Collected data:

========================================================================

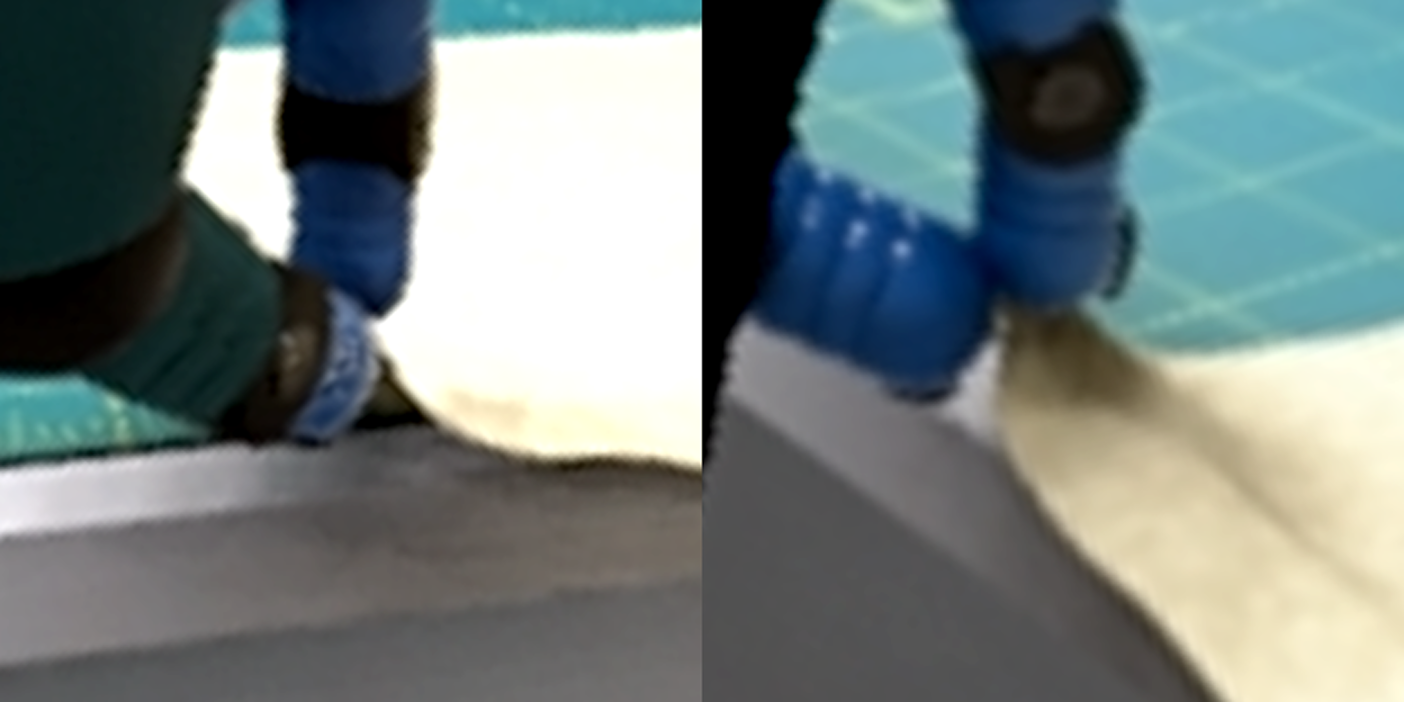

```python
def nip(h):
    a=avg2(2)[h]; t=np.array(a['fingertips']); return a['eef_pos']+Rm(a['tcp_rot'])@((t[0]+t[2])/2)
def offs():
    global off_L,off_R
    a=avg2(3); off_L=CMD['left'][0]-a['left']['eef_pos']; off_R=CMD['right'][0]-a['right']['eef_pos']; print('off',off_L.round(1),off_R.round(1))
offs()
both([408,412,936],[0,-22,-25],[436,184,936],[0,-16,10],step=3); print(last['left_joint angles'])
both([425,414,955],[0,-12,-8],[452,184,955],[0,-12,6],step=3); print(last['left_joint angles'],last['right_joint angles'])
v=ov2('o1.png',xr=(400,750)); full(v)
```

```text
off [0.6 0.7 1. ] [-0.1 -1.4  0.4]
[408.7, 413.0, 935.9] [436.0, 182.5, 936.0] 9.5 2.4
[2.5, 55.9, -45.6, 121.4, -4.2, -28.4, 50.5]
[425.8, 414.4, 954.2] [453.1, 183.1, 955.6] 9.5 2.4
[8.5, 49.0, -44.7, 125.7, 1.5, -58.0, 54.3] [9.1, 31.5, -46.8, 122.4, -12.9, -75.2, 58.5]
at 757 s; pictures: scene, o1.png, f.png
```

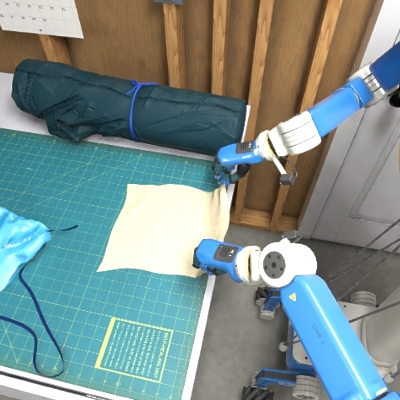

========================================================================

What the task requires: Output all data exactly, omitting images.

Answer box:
```python
def nip(h):
    a=avg2(2)[h]; t=np.array(a['fingertips']); return a['eef_pos']+Rm(a['tcp_rot'])@((t[0]+t[2])/2)
def offs():
    global off_L,off_R
    a=avg2(3); off_L=CMD['left'][0]-a['left']['eef_pos']; off_R=CMD['right'][0]-a['right']['eef_pos']; print('off',off_L.round(1),off_R.round(1))
offs()
both([408,412,936],[0,-22,-25],[436,184,936],[0,-16,10],step=3); print(last['left_joint angles'])
both([425,414,955],[0,-12,-8],[452,184,955],[0,-12,6],step=3); print(last['left_joint angles'],last['right_joint angles'])
v=ov2('o1.png',xr=(400,750)); full(v)
```

```text
off [0.6 0.7 1. ] [-0.1 -1.4  0.4]
[408.7, 413.0, 935.9] [436.0, 182.5, 936.0] 9.5 2.4
[2.5, 55.9, -45.6, 121.4, -4.2, -28.4, 50.5]
[425.8, 414.4, 954.2] [453.1, 183.1, 955.6] 9.5 2.4
[8.5, 49.0, -44.7, 125.7, 1.5, -58.0, 54.3] [9.1, 31.5, -46.8, 122.4, -12.9, -75.2, 58.5]
at 757 s; pictures: scene, o1.png, f.png
```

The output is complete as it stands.